E ora, che un gran salasso economico gliel’ha fatto De Benedetti (buono quello!), e un altro, uno stillicidio milionario, gliel’ha fatto la moglie e lui non ha più i dobloni da mettere sul piatto per smuovere le cose; ora che è arrivato sul punto di vendere il Milan, che dev’essere come lasciare il figlio diletto davanti la ruota dell’orfanotrofio; ora che gli impresentabili, le facce da galeotto e quelle da farti venire i brividi su per la schiena – i Dell’Utri, i Previti, gli Scajola – si sono o li hanno tolti via fuori dalle balle; ora che sono scomparsi figli politici di primo letto e figliocci di secondo, comparelli e comparucci, nani e ballerini; ora che si è fatto infinocchiare da quel venditore di saponette di Renzi come fosse un babbalucco qualunque e non fosse stato, proprio lui, il più grande venditore di saponette mai visto in Italia; ora che persino quello a cui mancava il “quid”, Alfano, sembra essersi fatto crescere le palle di sotto ma solo per dare addosso a lui, che l’aveva preso, l’aveva ripulito, gli aveva insegnato come stare seduti a tavola e poi l’aveva mandato per il mondo; ora che un suo erede praticamente designato, Fitto, gli si è rivoltato contro politicamente e non vuole saperne di trovare un accordo, e lava i panni sporchi in piazza, e gli fa la guerra dentro casa, e sembra voler bastonare il cane mentre annega come fosse la cosa più giusta da fare. Ora che nessuno sembra capire che è il momento più debole per il centrodestra in Italia, e che di questo pare preoccuparsi solo la grande borghesia, quella proprio che per vent’anni gi ha dato addosso, perché che democrazia è quella in cui non esiste opposizione, come se alla grande borghesia fosse mai fregato un fico secco dell’opposizione e pure della democrazia. Ora, che c’è tutto questo, l’uomo mostra una quale grandezza.

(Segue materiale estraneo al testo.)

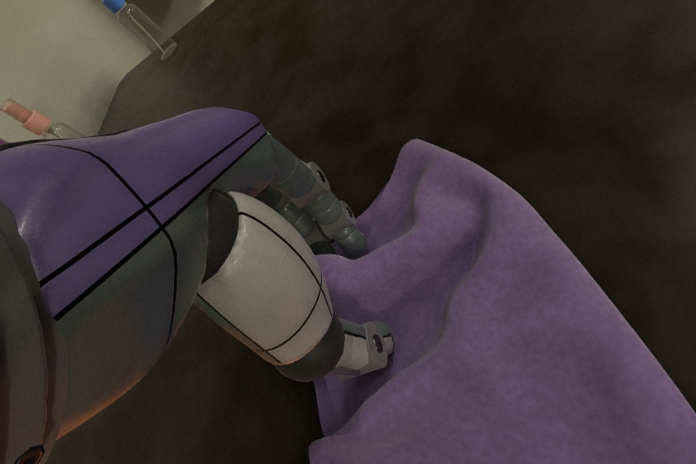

La lettera del 9 maggio al «Corriere della Sera» – dal titolo: «L’Occidente e l’errore di voler isolare la Russia di Putin» – in cui stigmatizzava la decisione dei leader europei di non prendere parte alle celebrazioni a Mosca per il settantesimo anniversario della Seconda guerra mondiale, oltre che come una mancanza di rispetto un gesto di miopia politica, era uno sguardo da politico di prima grandezza e di una levatura non certo provinciale. Costringere la Russia a «scegliere l’Asia e non l’Europa» non è una strategia lungimirante, soprattutto pensando alle sfide che l’occidente ha davanti, da quelle militari, geopolitiche, a quelle economiche. Insomma – concludeva Berlusconi – «quelle poltrone vuote sulla Piazza Rossa non sono una prova di forza, ma l’emblema di una nostra sconfitta». Parole da leader europeo, altro che i sorrisini di Sarkozy e Merkel.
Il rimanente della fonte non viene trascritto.